The town names of Cadishead, Barton, Irwell, Eccles, Patricroft, Flixton and others surface as we trace the history of the Dean family in this area of England. Today the area is part of the City of Salford, in Greater Manchester, England. The town of Cadishead is the most southwesterly settlement in the borough. Cadishead is situated between Irlam and Hollins Green/Rixton. The Irlam and Cadishead area, the most westerly part of the new Salford, was comparatively remote and an underdeveloped area of moss land until the early 19th century.
Back in 1212, the first record showed that the whole of Cadishead (then called 'Cadwalensate') was rented from King John by one Gilbert Notton for the sum of four shillings a year, a sum equivalent to about £650 today. At the same period of the 13th century, neighboring 'Irrewilham' was in the possession of the de Irlam family. Two centuries later the de Irlams lived at Irlam Hall but by 1688 this seat had become the property of Thomas Latham who played a major part in bringing William of Orange to the throne of England.

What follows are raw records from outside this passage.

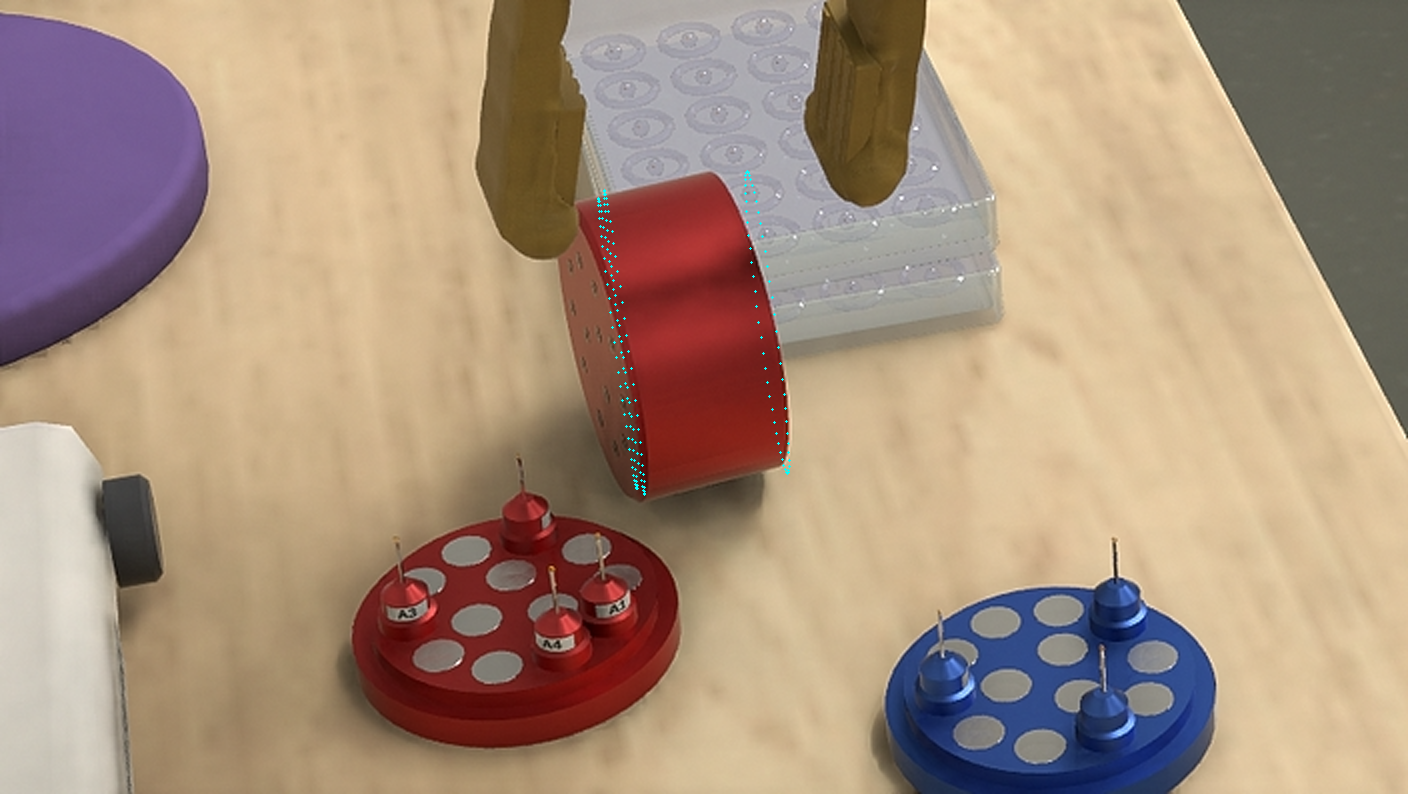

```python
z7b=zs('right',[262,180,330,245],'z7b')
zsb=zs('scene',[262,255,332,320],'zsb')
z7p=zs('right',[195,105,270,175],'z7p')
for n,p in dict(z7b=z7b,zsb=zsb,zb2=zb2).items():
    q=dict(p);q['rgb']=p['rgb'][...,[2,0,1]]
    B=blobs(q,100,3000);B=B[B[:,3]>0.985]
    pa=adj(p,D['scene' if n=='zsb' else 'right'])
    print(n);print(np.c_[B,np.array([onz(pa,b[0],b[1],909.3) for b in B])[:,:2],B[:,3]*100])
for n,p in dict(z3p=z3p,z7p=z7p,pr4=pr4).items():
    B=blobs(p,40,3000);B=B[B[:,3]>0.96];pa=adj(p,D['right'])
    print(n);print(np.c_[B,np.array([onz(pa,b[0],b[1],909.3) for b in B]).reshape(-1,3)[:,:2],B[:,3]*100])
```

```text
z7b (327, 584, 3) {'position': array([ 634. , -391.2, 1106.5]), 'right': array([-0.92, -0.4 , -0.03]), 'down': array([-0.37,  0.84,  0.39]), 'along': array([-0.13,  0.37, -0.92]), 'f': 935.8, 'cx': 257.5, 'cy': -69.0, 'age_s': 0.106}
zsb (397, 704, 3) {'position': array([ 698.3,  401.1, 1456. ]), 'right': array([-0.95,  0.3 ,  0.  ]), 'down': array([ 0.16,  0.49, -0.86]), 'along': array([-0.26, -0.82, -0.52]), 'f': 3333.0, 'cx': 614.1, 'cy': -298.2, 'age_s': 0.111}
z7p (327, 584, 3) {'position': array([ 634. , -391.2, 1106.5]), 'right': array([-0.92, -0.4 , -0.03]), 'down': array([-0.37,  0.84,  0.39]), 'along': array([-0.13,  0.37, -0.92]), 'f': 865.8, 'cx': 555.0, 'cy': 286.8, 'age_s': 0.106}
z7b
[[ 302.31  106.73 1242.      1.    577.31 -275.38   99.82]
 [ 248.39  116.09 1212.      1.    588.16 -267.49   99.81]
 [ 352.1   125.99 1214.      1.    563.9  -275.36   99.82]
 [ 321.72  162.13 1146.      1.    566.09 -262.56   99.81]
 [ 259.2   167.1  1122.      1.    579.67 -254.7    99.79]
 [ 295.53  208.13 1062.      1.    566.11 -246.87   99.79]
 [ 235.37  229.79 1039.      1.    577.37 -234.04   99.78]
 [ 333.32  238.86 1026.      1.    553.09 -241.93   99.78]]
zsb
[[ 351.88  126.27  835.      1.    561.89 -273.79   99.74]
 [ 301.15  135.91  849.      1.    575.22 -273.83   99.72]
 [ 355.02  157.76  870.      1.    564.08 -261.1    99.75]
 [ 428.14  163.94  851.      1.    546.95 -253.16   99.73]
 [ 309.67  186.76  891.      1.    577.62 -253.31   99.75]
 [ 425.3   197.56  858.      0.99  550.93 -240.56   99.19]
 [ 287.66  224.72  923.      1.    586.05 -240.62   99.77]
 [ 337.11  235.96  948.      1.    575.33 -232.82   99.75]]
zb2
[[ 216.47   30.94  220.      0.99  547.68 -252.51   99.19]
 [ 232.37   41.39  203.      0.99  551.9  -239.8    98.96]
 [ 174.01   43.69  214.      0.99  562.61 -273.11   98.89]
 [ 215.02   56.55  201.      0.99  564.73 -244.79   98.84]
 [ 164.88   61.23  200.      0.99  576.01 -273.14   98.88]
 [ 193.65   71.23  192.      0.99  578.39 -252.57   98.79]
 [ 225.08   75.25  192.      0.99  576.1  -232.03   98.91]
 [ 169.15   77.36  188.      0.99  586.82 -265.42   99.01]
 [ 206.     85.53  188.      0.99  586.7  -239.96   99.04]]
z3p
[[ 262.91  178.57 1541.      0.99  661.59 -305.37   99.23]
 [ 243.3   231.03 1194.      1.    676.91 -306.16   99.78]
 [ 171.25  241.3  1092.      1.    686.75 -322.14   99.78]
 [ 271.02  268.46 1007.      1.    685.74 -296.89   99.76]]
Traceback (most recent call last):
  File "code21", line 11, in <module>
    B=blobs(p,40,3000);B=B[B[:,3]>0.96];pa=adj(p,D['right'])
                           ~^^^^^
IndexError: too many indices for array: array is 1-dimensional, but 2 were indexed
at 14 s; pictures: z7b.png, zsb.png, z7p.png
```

It was not until 1805 that work began on reclamation of the swampy land in this area and immense problems were encountered during the construction of the Liverpool and Manchester Railway. Even today, parts of this area, despite heavy industrialization, are still surprisingly remote. Much of the moss land is, however, extensively cultivated and supplies produce to the markets of Manchester and Liverpool.
The Dean family begin its migration from Barton-upon-Irwell, England to the United States in 1881. Today Barton-upon-Irwell, located about five miles west of Manchester, is part of Greater Manchester.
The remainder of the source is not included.